SRToolkit.evaluation.callbacks

Event-driven callback system for monitoring and controlling SR evaluation.

Provides event dataclasses fired during evaluation, the SRCallbacks base class for implementing custom callbacks, a CallbackDispatcher for managing multiple callbacks, and built-in implementations for progress display, early stopping, and logging.

ExprEvaluated dataclass

ExprEvaluated(expression: str, error: float, evaluation_number: int, experiment_id: str, is_new_best: bool)

Fired after each expression is evaluated by evaluate_expr.

Attributes:

Name Type Description
expression str

String representation of the evaluated expression.

error float

Error value returned by the ranking function (RMSE or BED).

evaluation_number int

Total number of evaluate_expr calls made so far, including cache hits.

experiment_id str

Identifier of the current experiment.

is_new_best bool

True if this expression achieved a lower error than all previous ones.

BestExpressionFound dataclass

BestExpressionFound(experiment_id: str, expression: str, error: float, evaluation_number: int)

Fired when a new best expression is found during evaluation.

Attributes:

Name Type Description
experiment_id str

Identifier of the current experiment.

expression str

String representation of the new best expression.

error float

Error value of the new best expression.

evaluation_number int

Total number of evaluate_expr calls made at the time this event is fired.

ExperimentEvent dataclass

ExperimentEvent(dataset_name: str, approach_name: str, max_evaluations: Optional[int], success_threshold: Optional[float], seed: Optional[int])

Fired at experiment start and end.

Attributes:

Name Type Description
dataset_name str

Name of the dataset being evaluated.

approach_name str

Name of the SR approach being run.

max_evaluations Optional[int]

Maximum number of evaluations allowed for this experiment.

success_threshold Optional[float]

Error threshold for success, or None if not set.

seed Optional[int]

Random seed used for this experiment, or None if not set.

SRCallbacks

Bases: ABC

Abstract base class for SR evaluation callbacks.

Implement only the methods you need.

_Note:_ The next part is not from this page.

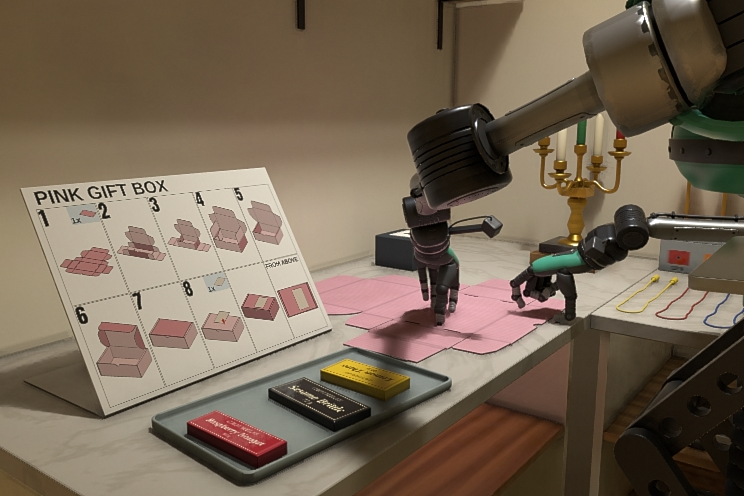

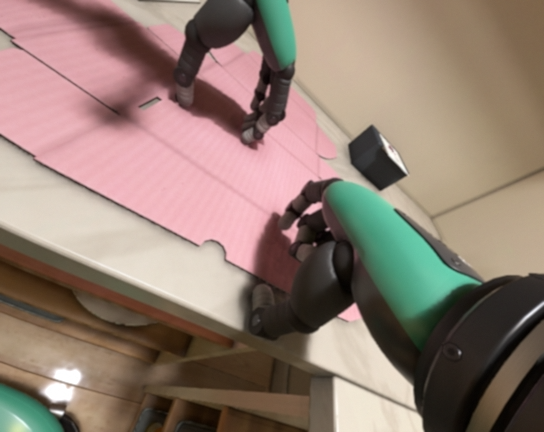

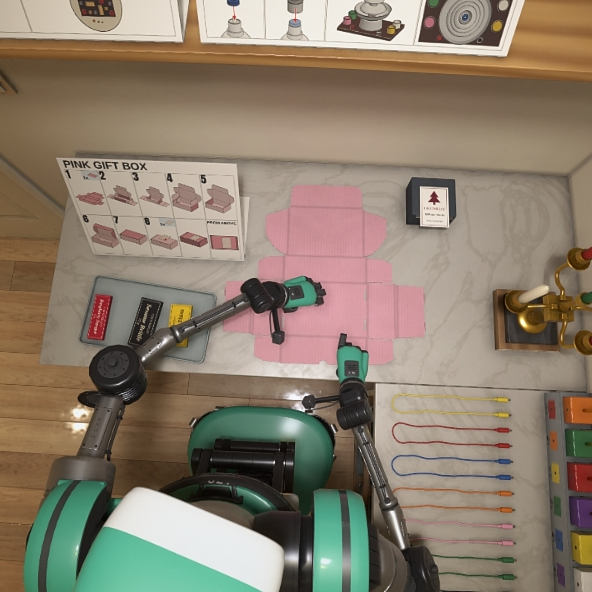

Return False from on_expr_evaluated or on_best_expression to request early stopping; return True or None to continue.

Examples:

>>> class PrintBestCallback(SRCallbacks):
...     def on_best_expression(self, event):
...         print(f"New best: {event.expression} (error={event.error:.4g})")
>>> cb = PrintBestCallback()
>>> cb.on_best_expression(BestExpressionFound("", "X_0+C", 0.01, 5))
New best: X_0+C (error=0.01)

on_expr_evaluated

on_expr_evaluated(event: ExprEvaluated) -> Optional[bool]

Called after each expression is evaluated.

Parameters:

Name Type Description Default
event ExprEvaluated

Data about the evaluated expression.

required

Returns:

Type Description
Optional[bool]

False to stop the search early, True or None to continue.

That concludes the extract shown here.